From Morrisania to Africa, via “Kuwait”

Photo by Sarah Pizon Daniel "Kuwait" Adjei (left) and Greg M. Akologo

For West African residents in the South Bronx, Kuwait is not just a Middle Eastern country. “Kuwait” is a Ghanaian immigrant whose Morrisania-based business has become the conduit back to their nations of origin.

Kuwait Shipping & Packaging , which specializes in transporting items to West African countries, has made it possible for immigrants to ship raw construction materials along with American consumer goods back to their homelands. As the owner of one of the oldest companies in the area that ships goods to West Africa, “Kuwait” has made a name for himself.

“I’m a popular guy. Everyone knows me around here. If you ask a bus driver to take you to ‘Kuwait,’ he’ll bring you to my shop,” he said.

Kuwait, whose real name is Daniel Adjei, used to be a welder in Ghana. After he returned home following an unsuccessful attempt at finding work in the Middle East in the early 1980s, his friends nicknamed him “Kuwait.”

Adjei moved to the United States twenty-eight years ago and received citizenship under President Ronald Reagan’s amnesty program for undocumented immigrants, then began working for his uncle’s company in the South Bronx, which bought damaged cars at auctions and shipped them to West Africa via a third-party shipping company.

“I realized we could start organizing our own business and shipping the cars ourselves,” he said. Over the years, Adjei has seen his customer base expand because he offered personal business shipping experience, he said. “People know me and feel I’m putting my heart in it.”

“I do business with respect and dignity,” he said. “That’s a guarantee.”

Now, Kuwait ships not only cars but also a wide variety of goods such as marble, metals, refrigerators and toilet paper to West Africa.

West African culture has powerful ties to family. While a majority of African men have moved to America looking for better income, they still seek to build their dream house – a symbol of success – back home, explained Adjei.

“People might live like crap here, but back home, they’re building mansions. With Africa’s cheap labor, it’s easy,” he said.

Other local members of the Ghanaian diaspora echo this sentiment.  “This country has a lot to offer,” said Marc Anthony, owner of an adjacent auto repair shop. “With a positive mindset and hard working, you can get where you have to,” he said.
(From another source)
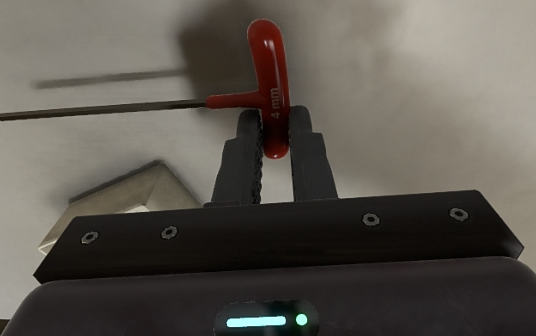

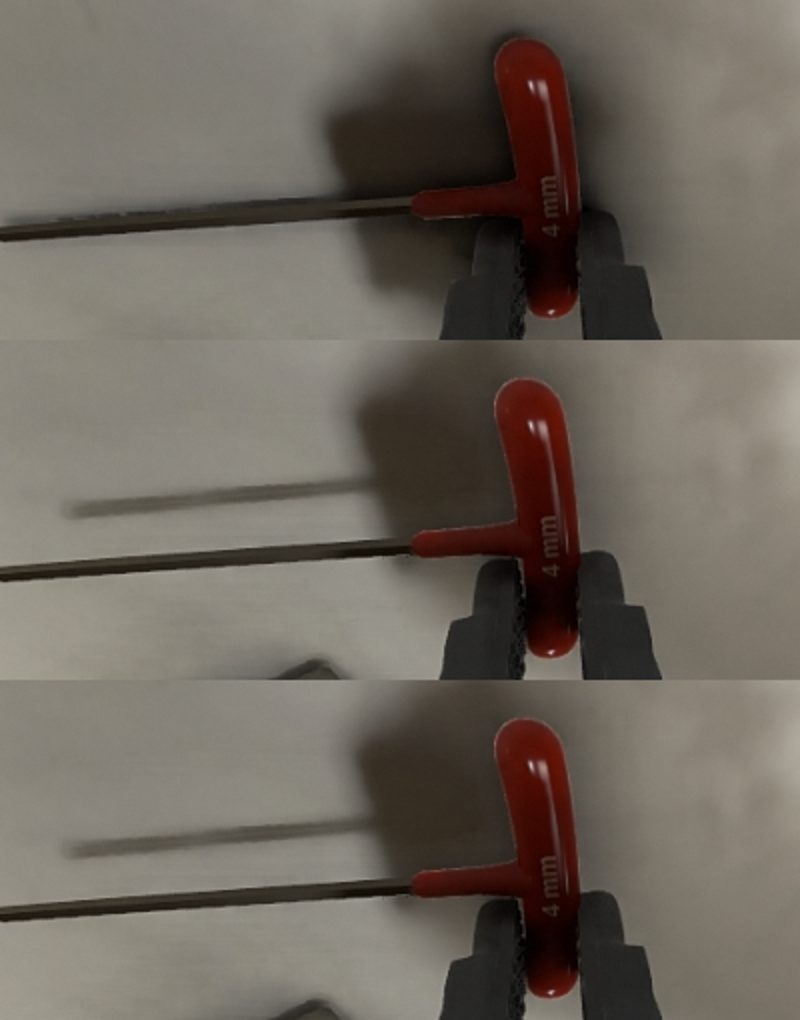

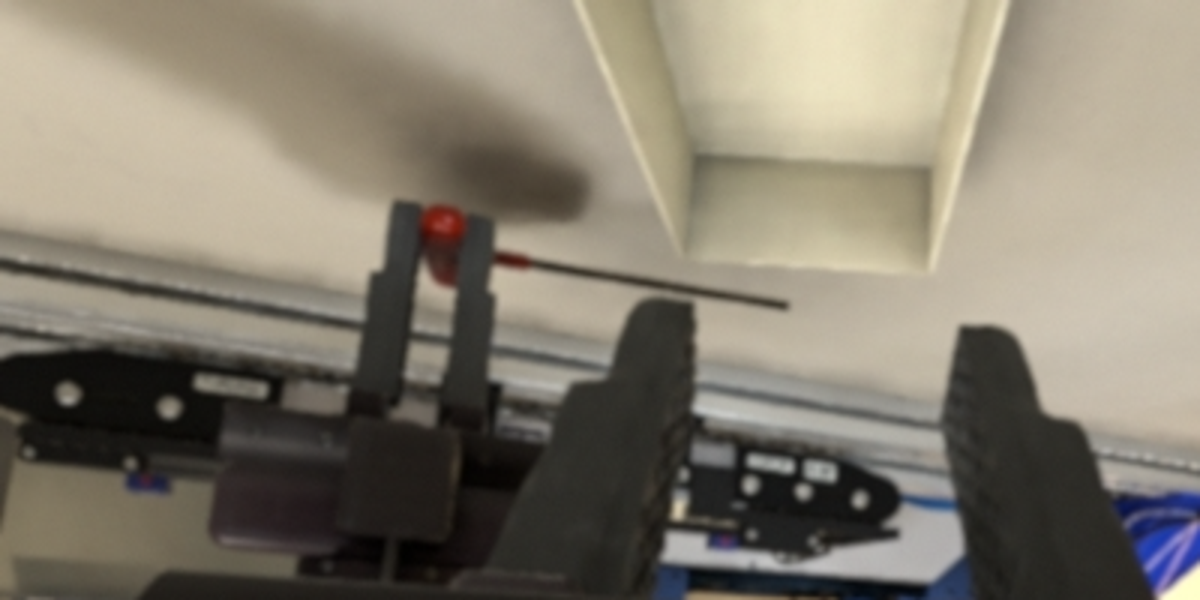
Over the last 20 years, Adjei’s growing shipping business reflects the remarkable growth of the South Bronx’ West African population, especially among Ghanaians and Nigerians. According to the 2007 Census Bureau American Survey, the Bronx’s sub-Saharan African population has ballooned from 12,063 in 1990 to 36,361 in 2000, to 54,932 in 2007.

Yet, as the population of West African immigrants increased, Adjei saw his profits fall as Nigerians started to open their own shipping companies. The 2008 financial crisis didn’t help either. While Adjei used to ship four 40-foot containers per week, he now only ships one or two.

Adjei still manages to make ends meet and tries to do some good, too. He hired Greg M. Akologo, a deaf man from Ghana who struggled to secure paperwork and a job. He regularly donates money to African humanitarian organizations and ships abandoned goods he finds on the streets– like bikes, computers and mattresses– to Ghana, because he knows that they will be well received.

Although Daniel “Kuwait” Adjei may be thousands of miles away, he hasn’t “forgotten the problems of my country,” he said. “If I can still make a difference, then God is going to bless me.”